Christ tells His people who are withering in their souls to be watchful or awake (Revelation 3:2). This is the first step towards reviving a withered soul. As Obadiah Sedgewick puts it there can be “no reformation without diligent and serious consideration”. Those in Sardis were in a dying condition. The powers of truth and grace were extremely faint and seemed to be expiring. There were things “that were ready to die”. Spiritual life needs to be strengthened in such a dying condition. Outwardly things may have looked good to the eyes of others. But it was imperfect and incomplete before God. Their condition required remembering and repenting. Obadiah Sedgewick (a member of the Westminster Assembly) explains the implications of Christ’s exhortations in this updated extract.

 

1. How Do Our Souls Wither?

(a) In Our Profession. The leaves of our profession may wither when we do not have even the previous zeal and diligence for being at services. We may become so remiss in these things as to become something of a stranger to God.

(b) In Our Conversation. We may no longer delight to be with the people of God. When we are with them we avoid profitable conversation about heaven and holiness.

(c) In Our Affections. Christ tells the Ephesians that they had left their first love (Revelation 2:4). There was a cooling in the degree of love similar to the decline in the Galatians that Paul speaks of (Galatians 4:15).

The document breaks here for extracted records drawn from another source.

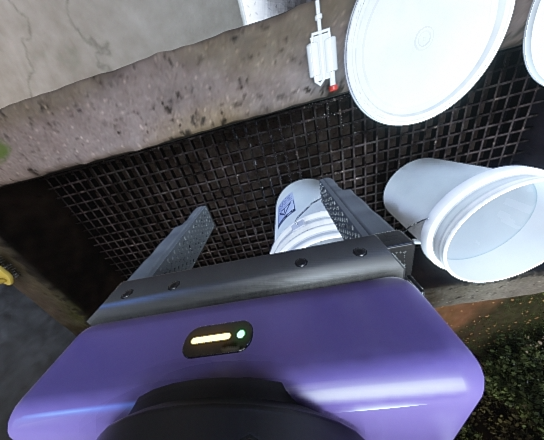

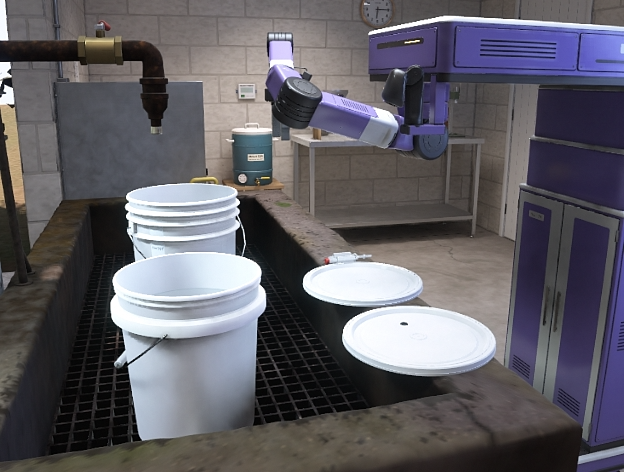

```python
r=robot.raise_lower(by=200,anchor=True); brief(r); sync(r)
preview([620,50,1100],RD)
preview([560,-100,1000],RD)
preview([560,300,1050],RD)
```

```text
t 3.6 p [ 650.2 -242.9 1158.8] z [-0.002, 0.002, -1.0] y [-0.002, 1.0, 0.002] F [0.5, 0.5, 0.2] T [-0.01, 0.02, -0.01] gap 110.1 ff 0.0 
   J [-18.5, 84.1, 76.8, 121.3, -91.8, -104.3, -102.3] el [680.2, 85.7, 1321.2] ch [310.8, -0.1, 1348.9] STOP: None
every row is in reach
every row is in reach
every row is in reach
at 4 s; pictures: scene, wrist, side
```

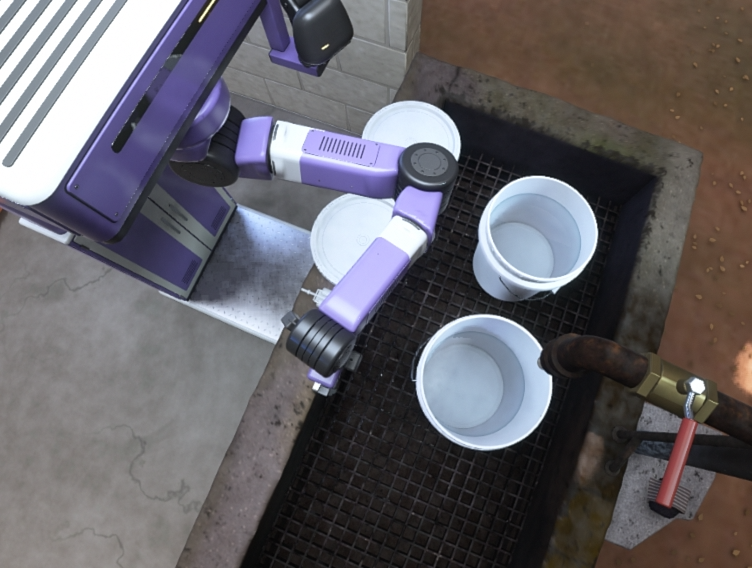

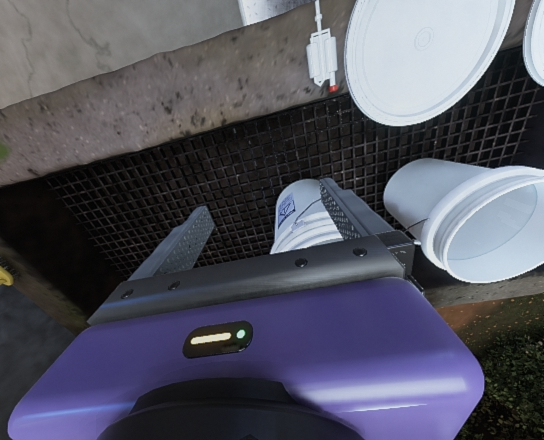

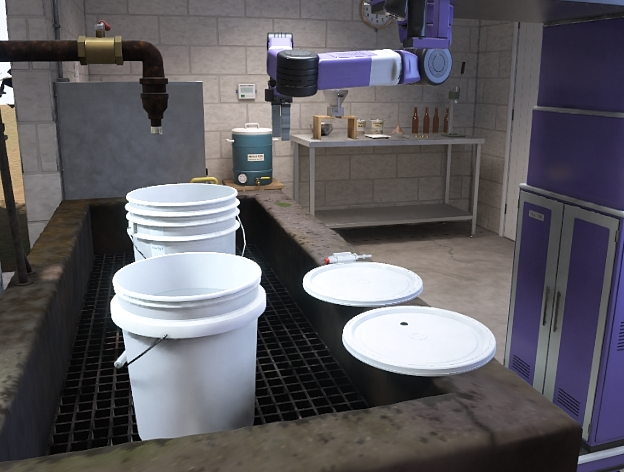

(d) In Our Obedience. We obey God occasionally or in a distracted way or with a kind of cold, careless formalism. Before no time was too long and no excuse was sufficient to neglect serving God. Praying did not satisfy without lamenting groanings of spirit or more fervent wrestling with God. But now prayer and other spiritual activities are like a pulse hardly felt. Mere words and just doing the activity is enough.

(e) In Our Understanding. Previously our mind was taken up with delight in meditating on God and Christ, divine truths and ways. Now we are taken up with things that are empty and transitory. These so fill the soul that it becomes almost a stranger to holy meditations. It has almost lost its relish for deep thoughts of God, Christ, or salvation.

(f) In Our Gifts and Abilities. These become rusty and blunt because we want to be comfortable and do not use them aright or else focus them on worldly things.

(g) In Our Graces.  It is worst of all when we are dying in our graces. Physical health may go up and down and so it may be with a Christian’s graces. Perhaps they are not being kept active or being strengthened by spiritual activity.

 

2. Why Do Our Souls Wither?

(a) Error.  If poison gets into the body it weakens and endangers life. Unsound doctrine can do this as it did to the churches of Galatia. When the understanding is corrupted with any error, truth does not have the same power in the soul. Where truth loses its authority, grace will lose its strength.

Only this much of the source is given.